Mitchell Hamline Law Review
- Discipline: Law
- Language: English
- Edited by: Mitchell Hamline Law Review Board of Editors

Publication details
- Former names: Hamline Law Review, William Mitchell Law Review
- History: 1972
- Publisher: Mitchell Hamline Law Review (United States)
- Frequency: 5/year
- Open access: Yes

Standard abbreviations
- Bluebook: Mitchell Hamline L. Rev.
- ISO 4: Mitchell Hamline Law Rev.

Indexing
- ISSN: 0270-272X
- OCLC no.: 818988572

Links
- Journal homepage; Online access;

= Mitchell Hamline Law Review =

The Mitchell Hamline Law Review is a student-run law review published by students at the Mitchell Hamline School of Law in Saint Paul, Minnesota. The journal publishes five full issues each academic year. The journal's mission is to "provide a scholarly forum for the advancement of legal theory and practice by publishing articles of academic merit and practical importance to the local and national legal community." The law review is a product of 2015 Hamline University School of Law and William Mitchell College of Law merger.

== History ==
The Mitchell Hamline Law Review traces its origins to both the Hamline Law Review and William Mitchell Law Review. The Hamline Law Review released its first issue in 1978 and published over 700 articles throughout its thirty-five-year history. In 1972, a student-faculty committee at the William Mitchell College of Law started the first ever law review published at a school with a part-time evening program. Under the guidance of Professor Michael Steenson, the William Mitchell Law Review published its first issue in 1974.

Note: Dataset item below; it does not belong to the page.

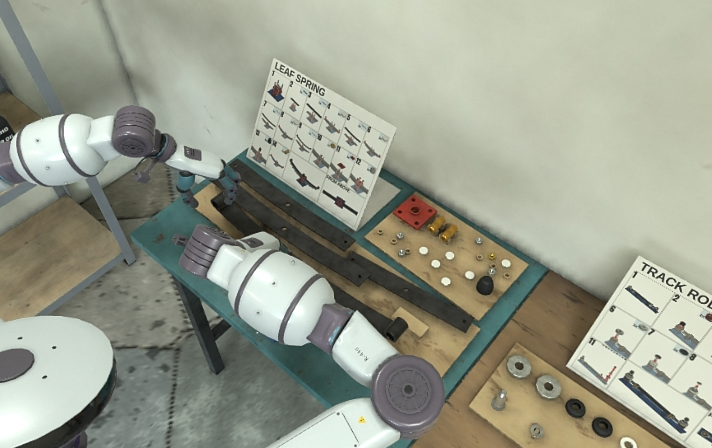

In 2016, the Hamline Law Review and William Mitchell Law Review merged into the combined Mitchell Hamline Law Review. Steenson has continues to serve as the faculty advisor for the joint law journal.

Each year the law review recognizes members of the legal community who have made outstanding contributions to the legal profession during its annual banquet. Past award winners have included David Lillehaug and John Choi.

== Notable Authors ==
Notable authors published by the Mitchell Hamline Law Review and its predecessors include Jimmy Carter, Donovan W. Frank, Anne McKeig, Ann D. Montgomery, and Larry Obhof.

== Admissions ==
The law review accepts new members through its annual write-on. Interested law students are asked to complete a Bluebook quiz and case note.